Faktor lain yang mendukung keterbelakangan moralitas Mahasiswa dan kaum gerakan saat ini adalah kebanyakan intelektual yang memiliki irisan dengan para Mahasiswa aktif (hubungan klasik senior dengan junior) mayoritas menjadi teknokrat alias skrup-skrup dalam roda pemerintahan, kaum intelektual pada gilirannya dipergunakan oleh pemerintah untuk membela beleidnya atau solidarity maker suatu gerakan yang dimotori oleh irisannya tersebut.
Dengan bekal idealisme tanggung, irisannya pun sering tidak mampu menjunjung azas atau nilai luhur perjuangan yang seharusnya melekat pada organisasi gerakan atau diri seorang Mahasiswa.

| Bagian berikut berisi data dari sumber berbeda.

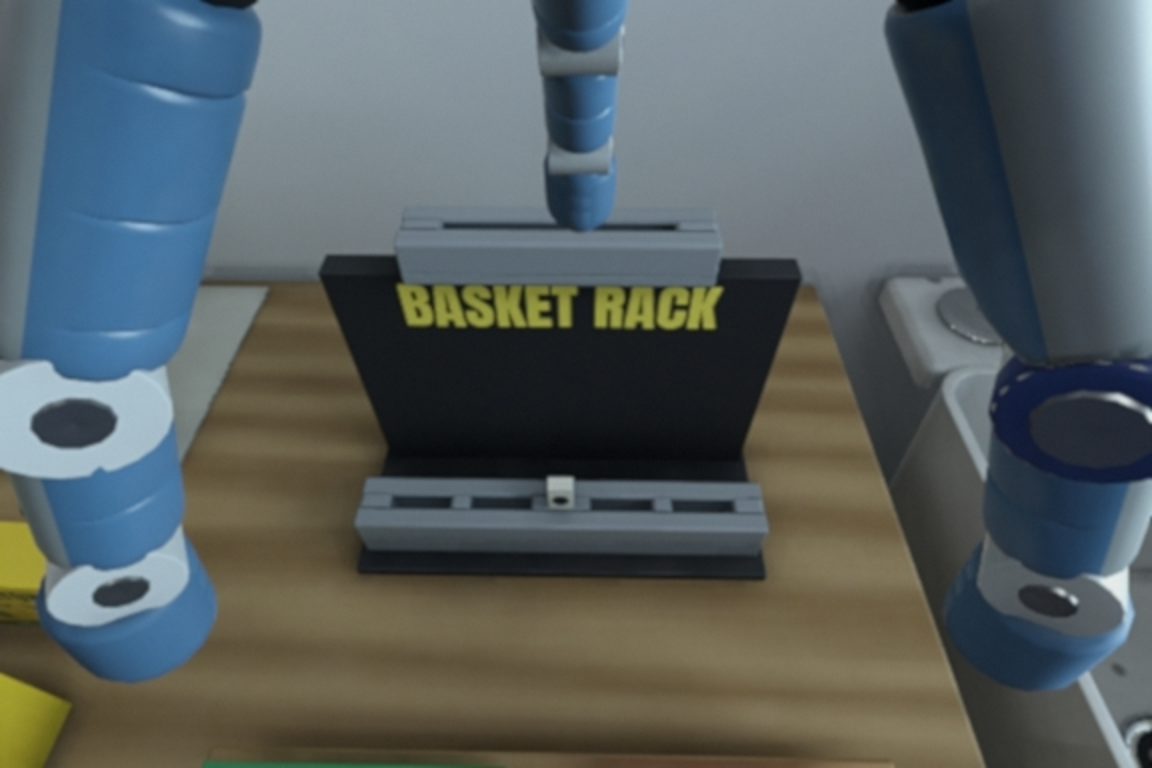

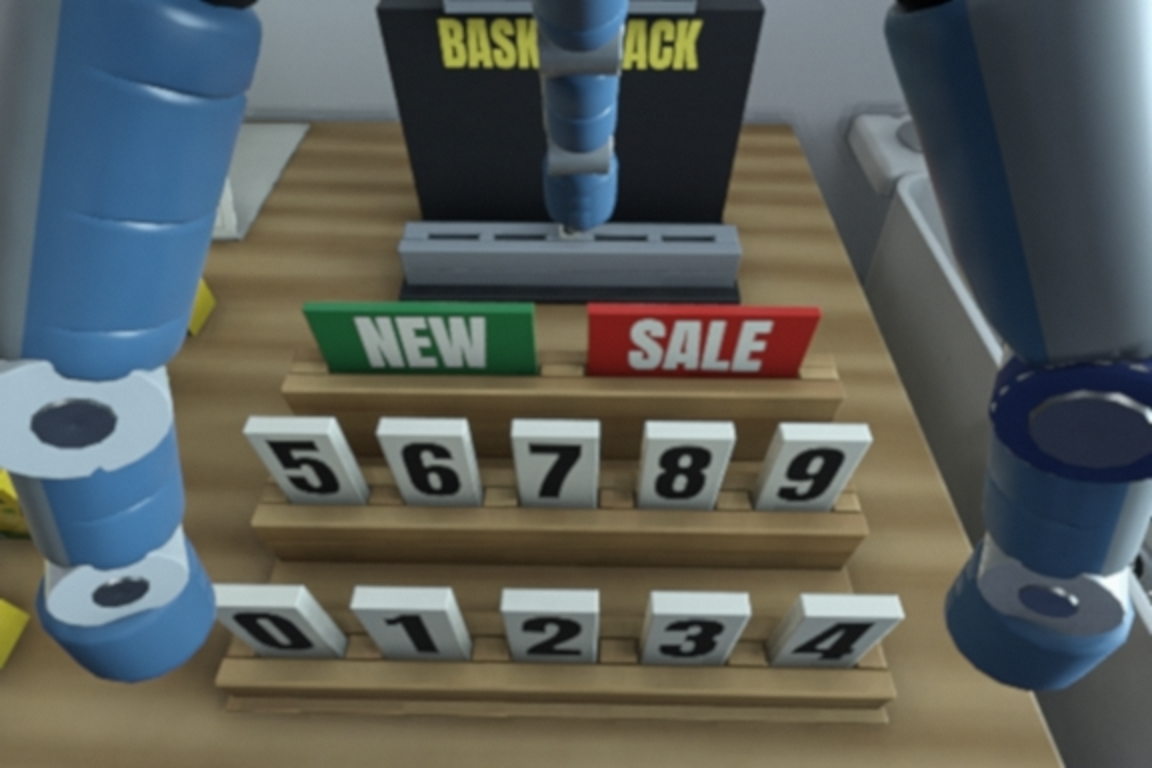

Bukan hanya sekadar ungkapan bahwa seorang Datuk Tan Malaka mewariskan api perjuangan dalam kalimat “idealisme adalah kemewahan terakhir yang hanya dimiliki pemuda”, begitu visioner apabila kita selaraskan dengan kondisi bangsa saat ini.

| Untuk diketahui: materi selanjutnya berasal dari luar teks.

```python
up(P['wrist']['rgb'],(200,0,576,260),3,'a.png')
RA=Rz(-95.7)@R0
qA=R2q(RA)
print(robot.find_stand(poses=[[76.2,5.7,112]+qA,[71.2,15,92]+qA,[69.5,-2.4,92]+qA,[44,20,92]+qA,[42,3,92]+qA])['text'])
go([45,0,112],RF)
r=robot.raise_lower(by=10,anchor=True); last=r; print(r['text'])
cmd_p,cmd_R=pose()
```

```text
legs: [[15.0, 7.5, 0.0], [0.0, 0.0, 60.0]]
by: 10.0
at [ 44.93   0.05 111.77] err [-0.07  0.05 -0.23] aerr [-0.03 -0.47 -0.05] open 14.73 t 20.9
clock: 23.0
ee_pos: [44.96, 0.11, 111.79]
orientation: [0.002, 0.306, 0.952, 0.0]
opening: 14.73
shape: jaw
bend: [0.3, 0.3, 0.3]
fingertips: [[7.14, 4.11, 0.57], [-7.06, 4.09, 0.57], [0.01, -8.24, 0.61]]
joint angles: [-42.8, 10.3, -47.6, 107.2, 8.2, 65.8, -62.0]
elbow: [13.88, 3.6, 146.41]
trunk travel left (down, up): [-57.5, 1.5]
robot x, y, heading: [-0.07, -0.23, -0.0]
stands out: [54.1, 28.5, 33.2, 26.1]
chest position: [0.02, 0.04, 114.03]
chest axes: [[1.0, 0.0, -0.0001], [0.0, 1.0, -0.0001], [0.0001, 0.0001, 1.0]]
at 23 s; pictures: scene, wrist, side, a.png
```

Mahasiswa yang seharusnya mempertahankan idealisme dan nilai gerakannya itu malah menggadaikannya dengan kue-kue murah dari penguasa dan antek-anteknya, miris.

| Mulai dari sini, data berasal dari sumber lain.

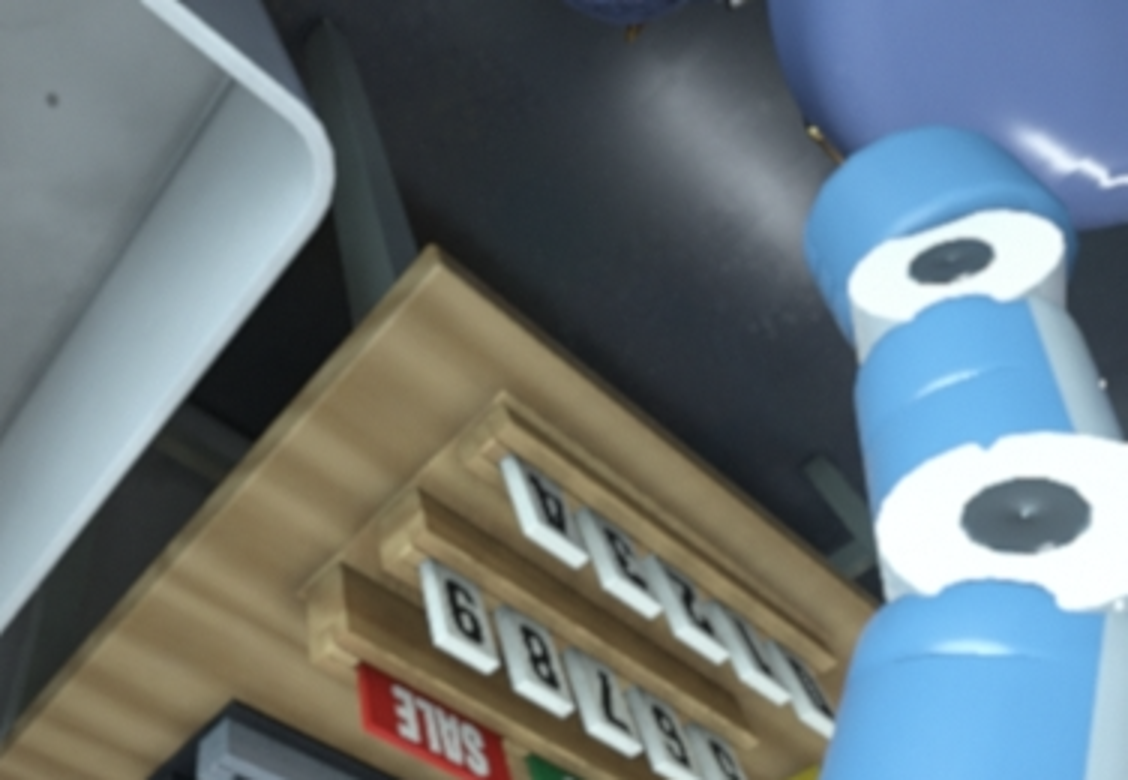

Saya ingin Tan Malaka, Sjahrir dan Soe Hok Gie hidup kembali untuk memberikan penilaian tentang para intelektual yang tak lagi mahal, para aktivis yang tak lagi idealis.S
Sundal Intelektual ini ditujukan secara implisit kepada siapa saja yang gemar “menggadaikan” idealisme Mahasiswa atau gerakan suci demi kantong pribadi, demi amplop kekuasaan yang menyebabkan runtuhnya keobjektifan. Kembalilah kita semua pada naungan azas perjuangan dalam samudera kebenaran.